– Да как же диспозиция разве вам была неизвестна?
– Э, брат, диспозиция, дислокация.[456] Бросилось всё, сбилось в кучу, адъютанты скачут, отступать по какой [то Клап]ау, а чорт ее знает, что за Клапау?[457] Тут атака эта в Шенграбен, тут атака. Лошадь убили и ранили. Ай, ай, – покачав головой. – Ну, хорошо, что привез денег, а то нет. Я просадил на одну немочку. Что за прелесть в Раузнице, когда мы стояли авангардом, она приезжала из Аустерлица, это городишка скверный, она дочь сапожника. Что за пуховики – умора.[458]
Приятели почти до утра сидели, разговаривая и не обращая вниманья на Берга, который вернулся и лег спать.[459]
– Я изрубил одного[460] линейца и как он схватился руками за острую саблю, так[461] и ссадил.[462] Что скверно, брат, это: интрига, интрига и интрига.[463] Немцы, – он оглянулся на Берга, – тебе я только скажу, я бы с нашими солдатами разбил бы Бонапарта.[464]
– Ну что Багратион?
– Молодец! Он подъезжал к нам два раза и <спокоен> все равно, как на параде….[465]
– Вот он уже пойдет, – сказал Борис, – стоит только забрать репутацию, а чины тогда можно.
– Ты уверен, что ты будешь главнокомандующим? – вдруг помолчав спросил Толстой.
Борис подумал немного,
– Да уверен, – сказал он, слегка улыбнувшись. – Нет, постой. Я боюсь первого дела. Ежели я не струшу, тогда я уверен, что я всё могу.

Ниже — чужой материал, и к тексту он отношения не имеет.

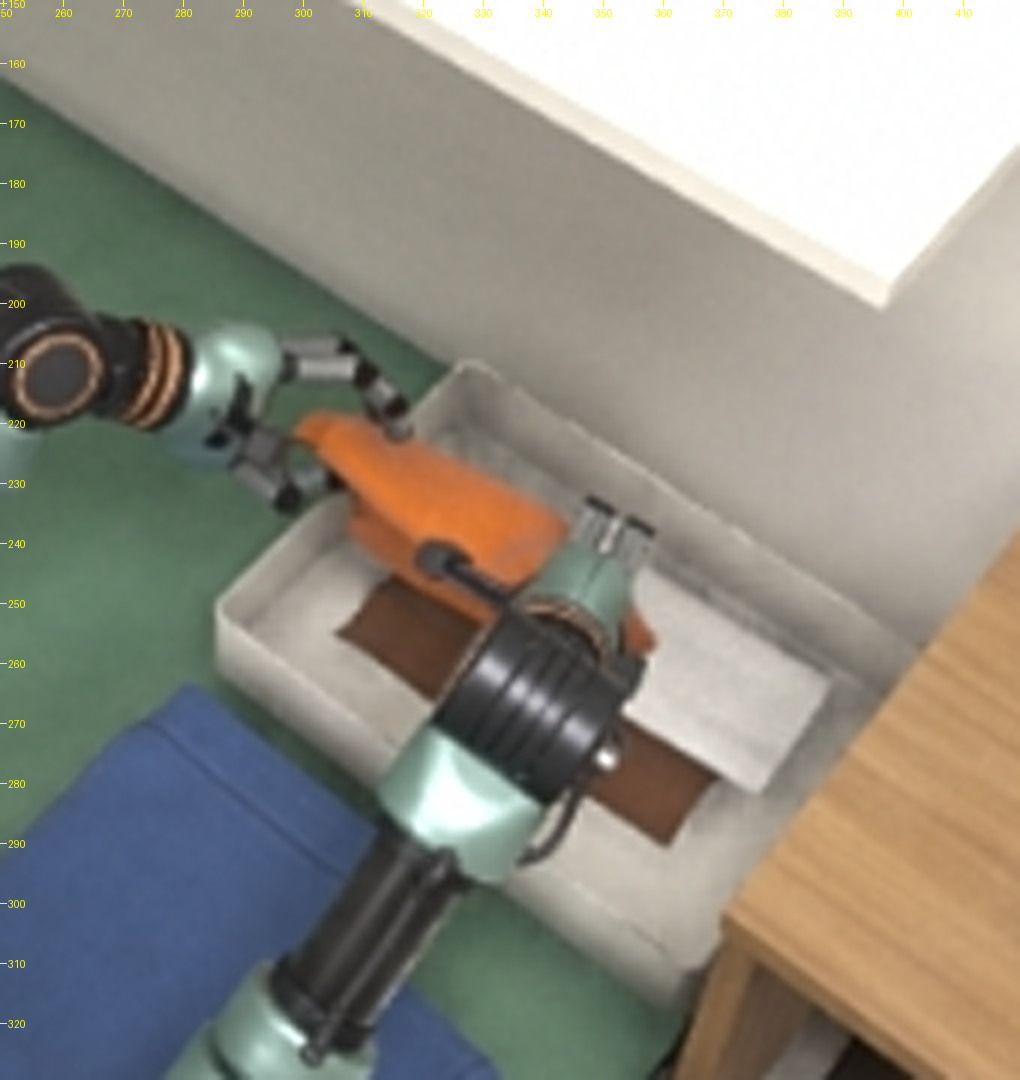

– И я думаю часто теперь, – сказал Толстой, – государь ведь может прямо произвести в полковники, ну вдруг убьют полкового командира, всех эскадронных, я один останусь и оставят меня полковым командиром.[466] – В это время вошел Волконский, двоюродный брат Бориса.[467] Толстой не знал его, хотя и слышал про него, как про гордого, чопорного, французского юношу рыцаря.[468] Он не понравился Толстому, красивый, тонкой, сухой,[469] с маленькими, белыми, как у женщины, ручками, раздушенный и элегантный до малейших подробностей своего военного платья. Он не поклонился никому, искоса презрительно поглядел на Толстова и, когда его познакомили, лениво протянул руку и не пожал руки, а только предоставил свою пожатию. Адъютантик[470] очень не понравился Толстому, считавшему себя уже обожженным боевым офицером, перенесшим уже много трудов и опасностей. Углы губ его поднялись выше, губы сжались, и Борис с свойственным ему тактом всё время следил за Толстым и незаметно смягчал недоброжелательство Толстого и вызывал В[олконского] на такие разговоры, которые бы не могли зацепить самолюбие Толстого. Толстой был однако поражен и даже почувствовал некоторое уважение этим презрением штабного паркетного молодчика к боевому офицеру, тогда как до сих пор все эти господа, как будто чувствуя свою вину блестящего и выгодного бездействия, всегда заискивали в нем и в ему подобных боевых офицерах, теперь сделавших славное отступление. Толстой начал продолжать рассказ о отступлении и несколько раз задевал адъютантов и штабных, говоря, что эти господа, как всегда ничего не делая, получали награды. B[олконский], видимо, нисколько не интересовался всем этим, как будто такие рассказы он слыхал бесчисленное число раз и они уж успели ему надоесть.
– Ну что,[471] вы получили письмо? – спросил Борис.
– Получил, – отвечал B[олконский] по французски (он говорил на этом языке с особенным изяществом).[472] – Все здоровы. В[олконский] развалился на диване с ногами, как будто был один и дома. – Как я устал.
– Ты в чем ездил?
– В карете, гадость страшная, разлом[ило]. Вели мне дать пить.
– Шампанского? Хочешь?
– Нет, избавь пожалуйста, воды дай.
Дав поговорить ему о домашних делах и не обращаясь к Толстому, которого видимо бесило молчание, Борис перевел его вопросом о том,что он слышал в главной квартире, на общий разговор.